Disadvantages of computer-delivered IELTS

Before deciding to take the computer-delivered IELTS test, we believe, you should know the disadvantages this test format might have for some candidates. If these disadvantages are ignorable for you and you find the advantages of taking computer-delivered IELTS more appealing, you should proceed and book this version of the test.

So here are a few disadvantages of taking the computer-delivered IELTS test:

Disadvantage # 1: If you have never used a computer before, this test if not for you. Also, if your typing speed is extremely slow, you will find this test harder than you think.

Disadvantages # 2: If you take a computer-delivered test, your computer screen will be locked at the exact time (exact minute and second), so you won’t be able to make any last-minute corrections.

Disadvantages # 3: The timer on the computer screen will not display the seconds in the last minute. So during the last minute of your test, you won’t know how many seconds you still have.

Disadvantages # 4: The computer-delivered test is conducted in a computer lab and multiple candidates (sometimes even 15-20 plus) takes the same test. So during the writing test, all the candidates would be typing at the same time and this would create a noise that might distract you.

Disadvantages # 5: If you are not accustomed to writing on a computer screen and making corrections of typos and sentences, the chances are that you will find it difficult while you take the test on a computer rather than on a paper.

Disadvantages # 6: While taking the listening test, you will be given a pen and paper for making notes. But you need to type your answers directly into the computer. This means you need to be able to listen and type at the same time. If this is something new to you, you will find it difficult.

Disadvantages # 7: In your Listening test, you will have only 2 minutes to check your answers, not 10 minutes to transfer answers as you do in a paper-based Listening test. Some students take only 4-5 minutes to transfer the answers to the answer sheet and utilise the remaining 5-6 minutes to revise, make corrections and answer anything they have missed. In a computer-delivered test, you can’t do that.

Disadvantages # 8: Moving from one section to another or even from one page to another may become time-consuming. And if you do not follow the exact procedure, you might end up wasting some valuable time.


Disadvantages of taking the “Reading” test in a computer-delivered exam:

There aren’t any major disadvantages of taking the “Reading” test on a computer except for the fact that candidates aren’t allowed to use the ‘search’ function to look for words contrary to their common expectations. Moreover, if you do not feel comfortable reading on a computer, e-book reader or tabloid PC, this test is not for you.

Disadvantages of taking the “Writing” test in a computer-delivered exam:

Yes, there are a few drawbacks in taking the “Writing” test in a computer-delivered exam. For example, the typing speed of some people is not exactly up to the standard, and therefore, they really struggle to finish their answers in time. Besides, since a lot of people type at the same time for an hour, the noise, generated by this typing, can distract the test takers.

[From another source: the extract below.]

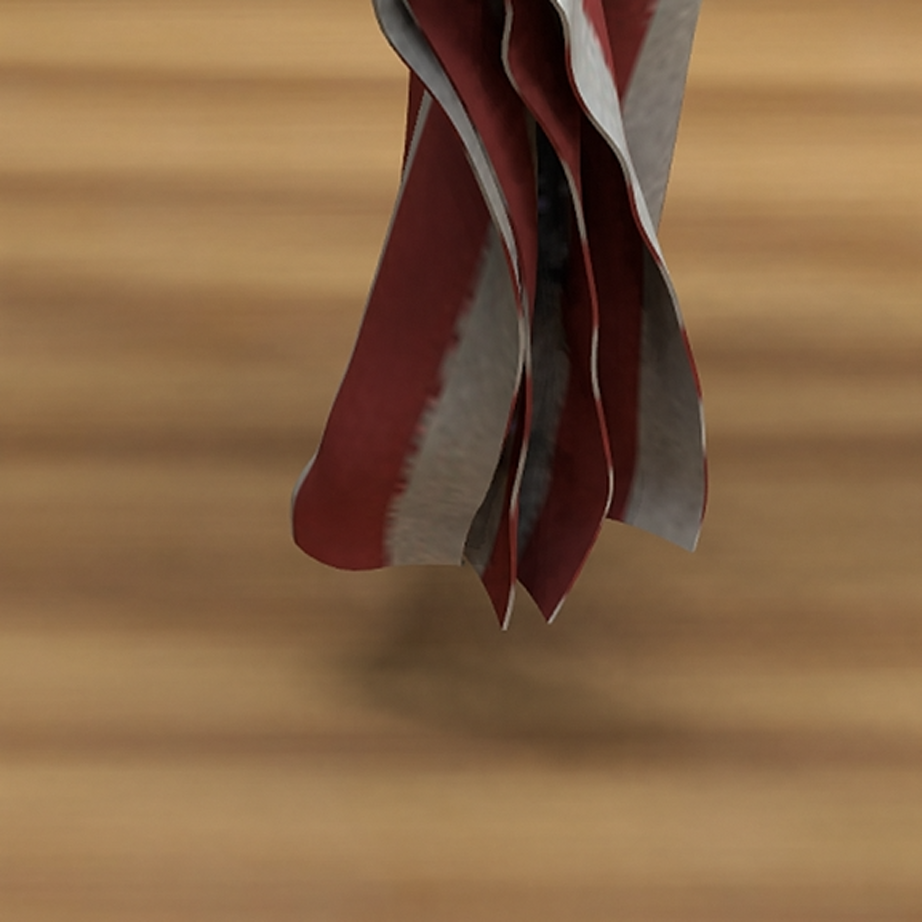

Then, some test takers make typing errors unintentionally, because of their weak typing capabilities, but are not able to correct those mistakes, simply because it is not always possible to identify all the spelling mistakes within the stipulated period of time. Finally, most people like to draw arrows/lines/circles on charts/graphs so that the key features of the graph are easier to distinguish, but unfortunately, they can’t do it on the academic writing task.

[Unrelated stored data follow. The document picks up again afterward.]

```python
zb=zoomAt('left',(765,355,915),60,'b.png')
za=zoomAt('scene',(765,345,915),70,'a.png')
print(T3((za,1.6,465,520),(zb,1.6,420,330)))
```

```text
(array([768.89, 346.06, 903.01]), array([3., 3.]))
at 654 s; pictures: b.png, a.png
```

Disadvantages of taking the “Listening” test in a computer-delivered exam:

The major disadvantage of taking the “Listening” test in a computer-delivered exam is that the test takers do not get 10 minutes to transfer their answers at the end of the test (even though, they get more time in between each section, and 2 minutes in the end), as opposed to the paper-based exam. By the way, some students like this 10 minutes transfer time because they can go back and check their answers and spelling when taking a paper-based test. But, unfortunately, that’s not the case with the computer-based listening test.

Besides, students actually have to type or even click and drag the answers directly, as they listen to each section, which many students may find a bit difficult.